Making your immediate environment inhospitable to mosquitoes can reduce the chances of bites from this common but dangerous bug. Eliminate stagnant pools of water whether that’s a pond, idle containers holding water, vehicle covers that can hold water, or even a neglected swimming pool.
Eliminate adult mosquitoes using pesticides and traps. Install door and window screens and apply insect repellent when outdoors.
11. Scabies Mites
Scabbies mites, also known as human itch mites or scientifically as Sarcoptes scabiei, cause an itchy skin rash that is contagious upon close contact with infected persons.
The mite burrows into the human skin where it lays eggs, leading to intense scratching followed by an angry rash. The scratching typically intensifies at night.
Although highly contagious, scabies is easily treatable using medicated creams and pills. The goal of treatment is to kill the mites and their eggs, eventually alleviating the itching over a few weeks.
Scorpions may seem like exotic critters, but they are extremely common in Arizona. There are more than sixty species in the state but the bark scorpion, scientifically known as Centruroides sculpturatus is the most aggressive.

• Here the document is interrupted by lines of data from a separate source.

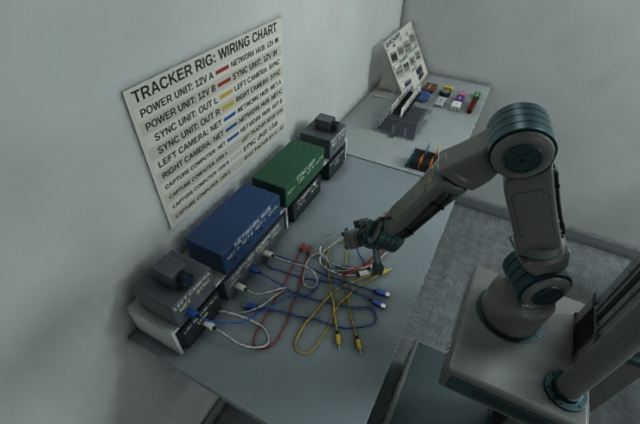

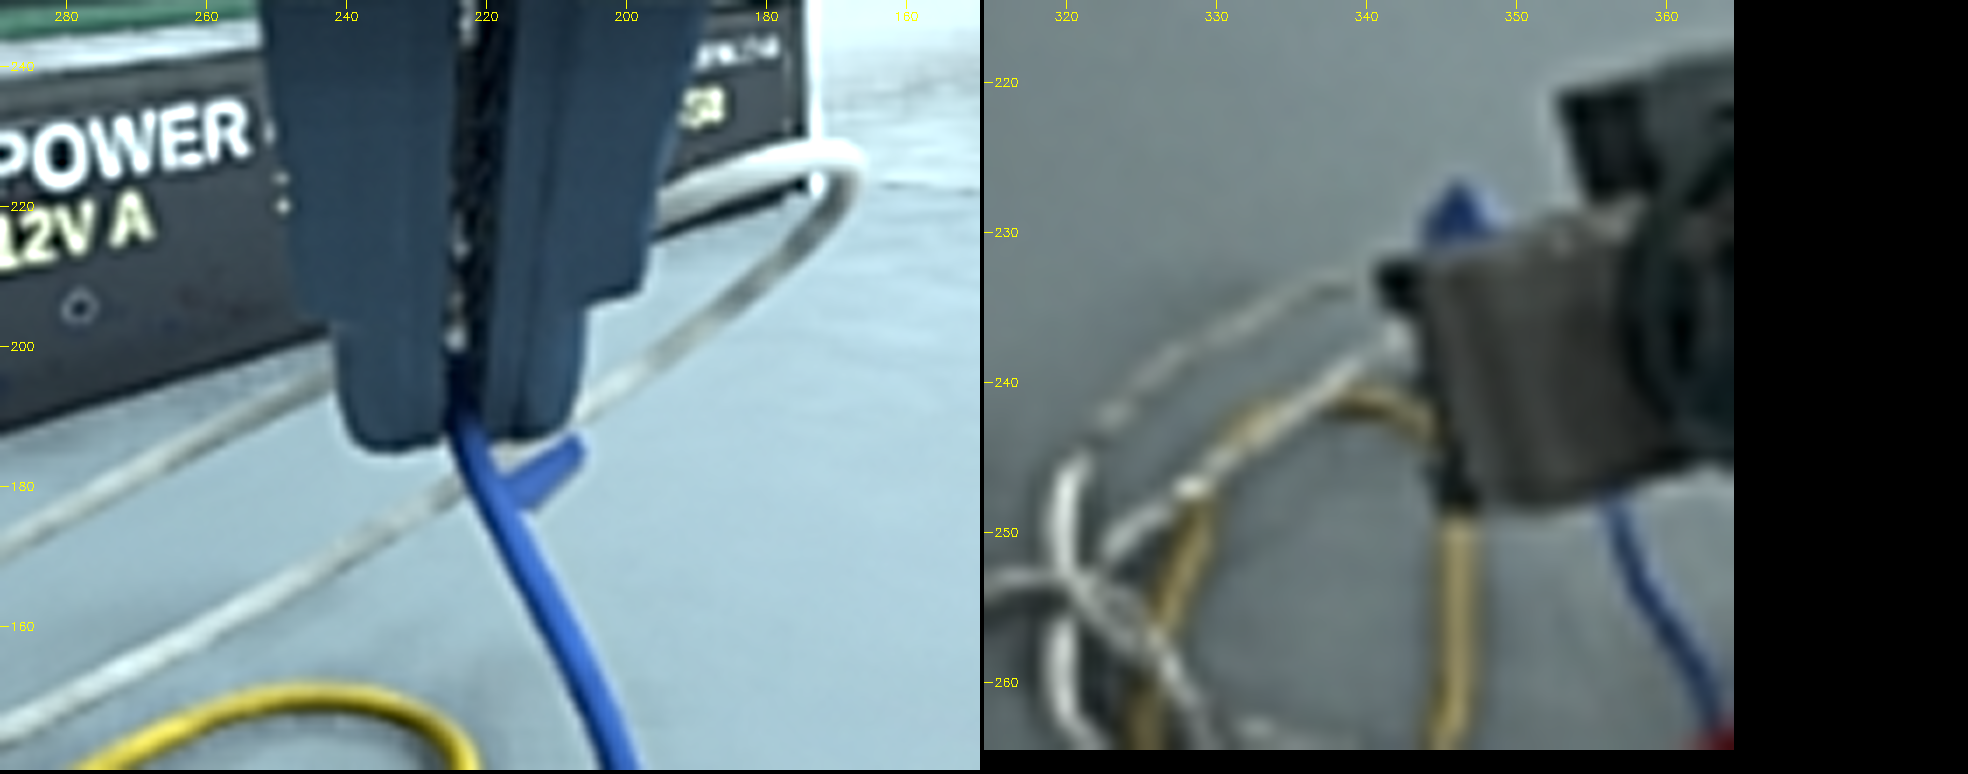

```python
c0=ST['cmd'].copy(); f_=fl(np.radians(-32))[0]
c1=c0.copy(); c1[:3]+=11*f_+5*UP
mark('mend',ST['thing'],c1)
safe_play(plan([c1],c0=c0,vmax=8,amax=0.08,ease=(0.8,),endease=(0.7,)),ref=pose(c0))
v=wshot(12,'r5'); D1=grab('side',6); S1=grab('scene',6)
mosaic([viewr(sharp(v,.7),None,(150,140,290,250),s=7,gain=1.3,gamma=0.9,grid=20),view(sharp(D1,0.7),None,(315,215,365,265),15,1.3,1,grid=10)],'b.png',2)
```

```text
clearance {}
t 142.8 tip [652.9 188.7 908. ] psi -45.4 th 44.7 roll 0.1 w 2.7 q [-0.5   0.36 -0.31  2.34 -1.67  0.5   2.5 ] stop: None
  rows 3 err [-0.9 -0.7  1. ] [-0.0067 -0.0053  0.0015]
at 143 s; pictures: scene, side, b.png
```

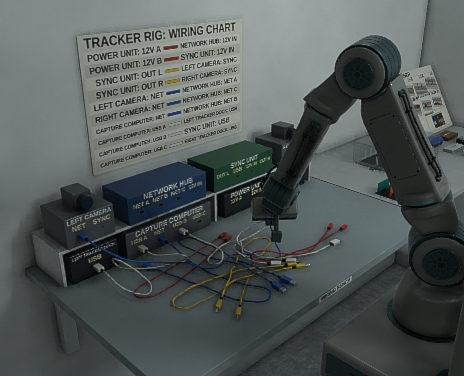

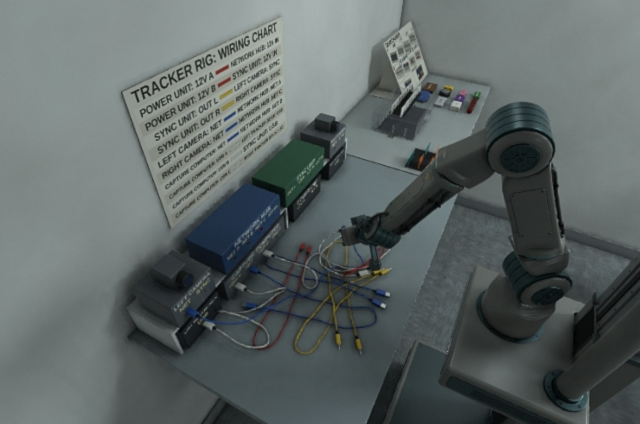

Typically found under rocks and in tree crevices, the bark scorpion measures up to 3 inches long and may live in colonies of 20-30. These critters produce an extremely acute venom that can cause muscle twitching and numbness and in extreme cases can lead to convulsions, breathing difficulties, and paralysis. No cases of death have been reported in Arizona in recent times.
A large population of bark scorpions poses a danger to humans and pets and it is best to proof your home against these bugs. First, remove any possible habitat around your house, such as stones, rocks, piles of wood, and trash. It would help to keep your grass trimmed and bushes pruned to eliminate potential scorpion-hiding spots. You can also fill weep holes, maintain door and window screens, and repair roof eaves, cracks, and any broken pipes where scorpions can hide and attack suddenly.
FAQS About Arizona Bugs That Bite
Do bugs bite in Arizona?
Arizona, especially the Phoenix area is prone to bugs due to its warm climate. There are plenty of biting bugs in the state but most are not deadly and will only cause mild reactions such as itching. That said, some bugs such as mosquitoes can cause serious illness when they bite.
Why do I get so many bug bites in Arizona?
Insects like a warm, moist, and comfortable environment, and the pleasant Arizona weather is perfect for bugs to thrive in. Compared to other cooler states, Arizona’s warm climate attracts all kinds of insects and critters, making it difficult to escape bug bites in the Grand Canyon State.
What is biting my ankles in Arizona?
Chiggers or Aedes albopictus mosquitoes are the likely culprits when it comes to ankle biters in Arizona. The mosquitoes bite all day and roam around your ankles, leaving small, red bite marks. Chiggers, on the other hand, are also active during the day but will feed on skin cells as opposed to blood.